The story of Arun Jain and Polaris  is central to the making of India's reputation as a destination for world-class IT  innovation and services. Jain's transition from student to  employee to entrepreneur was telescoped into a few months in 1983. Fresh out of Delhi College of Engineering,with a BE (EE), he took up his first job in Pune with TELCO, the automobile arm of the Tatas  but left very soon for Delhi to join  two of his  college seniors   and start a company, International Information Systems. In 1986, they got a contract from Citibank to provide support to their consumer banking division to manage vehicle loans, loans against financial assets, ATM management and other banking services that at the time were unheard of in India. Jain and his partners set up a separate company, Nucleus Software to run this business, competing against the likes of TCS to bag this contract Nucleus Software set up the back-end system for the first ATM in India in December 1987 .
In 1990, Jain came to Chennai to help set up  India's first credit card system for Citibank (which  had its back office in the Tamil Nadu capital ).  Seizing the opportunity provided by the Citibank contract, Jain built up Polaris to become a global powerhouse of banking and financial innovation and deftly moved beyond services to solutions specialising in technology solutions for financial services. In 1993, he founded Polaris Software Lab  with  120 people in an office near the historic Thousand Lights Mosque, just off Mount  Road ( today, Anna Salai)  in Chennai and it  still remains  the company's global headquarters.    Polaris acquired Citigroup's software business in India,  the largest transaction of   2002 in the country.
"We are proud to be known as an Indian product company creating great world-class products", Jain told me recently, when I interviewed him for a book on India's IT Icons,  that Prof S. Sadagopan, Founder-Director, IIIT Bangalore,  and I are  writing, due   for publication in a few months time, "At Polaris, we have invested heavily in intellectual property and morphed over the years into an entity that is today more innovation than services." 

Another IT Icon
Now he has handed over the baton  to another IT icon -- with roots in India's neighbour, Sri Lanka. If Jain is an Indian IT Icon, Krishnan ( "Kris")  Canekeratne is a Lankan one, perhaps the best known head of a global  infotech company from the island-state.
A computer science graduate  from Syracuse University (US), he  co-founded  Virtusa and headquartered it in  Massachusetts, US, just 3 years after Polaris was born.

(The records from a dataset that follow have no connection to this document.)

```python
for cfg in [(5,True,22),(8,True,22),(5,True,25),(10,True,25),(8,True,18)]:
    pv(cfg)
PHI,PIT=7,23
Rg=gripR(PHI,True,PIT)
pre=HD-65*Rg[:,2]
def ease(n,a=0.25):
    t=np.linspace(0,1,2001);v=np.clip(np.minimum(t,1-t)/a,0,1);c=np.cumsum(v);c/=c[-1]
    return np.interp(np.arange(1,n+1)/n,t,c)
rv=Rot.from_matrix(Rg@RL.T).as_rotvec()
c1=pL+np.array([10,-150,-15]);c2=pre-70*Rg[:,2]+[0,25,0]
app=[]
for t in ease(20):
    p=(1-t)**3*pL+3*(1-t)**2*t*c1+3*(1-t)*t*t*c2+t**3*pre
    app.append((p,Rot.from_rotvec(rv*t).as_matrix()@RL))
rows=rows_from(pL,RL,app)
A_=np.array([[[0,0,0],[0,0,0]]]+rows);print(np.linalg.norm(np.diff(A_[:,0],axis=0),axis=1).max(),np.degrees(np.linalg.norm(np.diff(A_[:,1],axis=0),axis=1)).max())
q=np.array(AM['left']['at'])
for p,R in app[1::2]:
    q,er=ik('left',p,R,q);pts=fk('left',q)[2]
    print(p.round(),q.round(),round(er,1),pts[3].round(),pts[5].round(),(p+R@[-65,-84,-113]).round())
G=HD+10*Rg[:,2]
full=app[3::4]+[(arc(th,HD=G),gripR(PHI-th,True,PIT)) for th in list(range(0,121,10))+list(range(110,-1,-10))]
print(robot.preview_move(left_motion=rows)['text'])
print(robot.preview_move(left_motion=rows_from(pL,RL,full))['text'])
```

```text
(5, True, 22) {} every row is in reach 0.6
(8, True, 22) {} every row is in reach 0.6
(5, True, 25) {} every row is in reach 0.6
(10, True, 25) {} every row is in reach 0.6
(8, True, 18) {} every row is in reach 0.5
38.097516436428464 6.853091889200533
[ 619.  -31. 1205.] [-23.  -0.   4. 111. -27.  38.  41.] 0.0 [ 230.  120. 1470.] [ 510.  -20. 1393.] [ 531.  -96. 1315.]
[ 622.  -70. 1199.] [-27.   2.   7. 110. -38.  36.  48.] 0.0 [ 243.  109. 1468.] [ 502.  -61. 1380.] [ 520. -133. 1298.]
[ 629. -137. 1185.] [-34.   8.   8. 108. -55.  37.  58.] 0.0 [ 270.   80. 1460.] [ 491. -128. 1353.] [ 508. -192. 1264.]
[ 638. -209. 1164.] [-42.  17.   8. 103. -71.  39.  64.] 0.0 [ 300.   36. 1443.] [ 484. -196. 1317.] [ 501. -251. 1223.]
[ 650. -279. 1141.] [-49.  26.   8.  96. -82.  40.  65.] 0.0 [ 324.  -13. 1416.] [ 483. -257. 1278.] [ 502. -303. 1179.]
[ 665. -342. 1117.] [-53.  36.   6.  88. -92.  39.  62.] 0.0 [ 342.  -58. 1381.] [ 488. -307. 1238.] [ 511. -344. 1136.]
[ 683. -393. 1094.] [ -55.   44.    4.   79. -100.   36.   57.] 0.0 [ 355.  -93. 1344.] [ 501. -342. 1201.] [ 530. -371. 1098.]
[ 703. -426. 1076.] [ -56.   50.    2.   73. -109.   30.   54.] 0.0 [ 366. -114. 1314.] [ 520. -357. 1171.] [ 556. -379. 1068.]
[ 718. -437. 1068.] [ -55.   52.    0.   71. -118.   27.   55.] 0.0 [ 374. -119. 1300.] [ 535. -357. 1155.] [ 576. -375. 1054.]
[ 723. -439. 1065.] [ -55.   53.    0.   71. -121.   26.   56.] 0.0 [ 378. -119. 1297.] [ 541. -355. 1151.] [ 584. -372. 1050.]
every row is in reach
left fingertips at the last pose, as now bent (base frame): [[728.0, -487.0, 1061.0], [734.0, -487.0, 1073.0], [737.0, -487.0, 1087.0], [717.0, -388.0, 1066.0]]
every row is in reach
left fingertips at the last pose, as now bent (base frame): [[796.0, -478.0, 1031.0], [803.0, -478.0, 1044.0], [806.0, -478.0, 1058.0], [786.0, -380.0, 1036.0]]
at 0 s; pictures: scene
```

"The founders were my wife and I, close friends of ours from Westborough John and Sandy Gillis, and my parents", he said in a 2001 interview  in WB Journal, " ... The experiment that we started back in 1996, which eventually became Virtusa, was to see if we could innovate using a global team. We wanted to see if we could actually build, create, innovate and bring things to market faster by using a global team where team members were in an office park here in Massachusetts and an office park in Asia."  They succeeded .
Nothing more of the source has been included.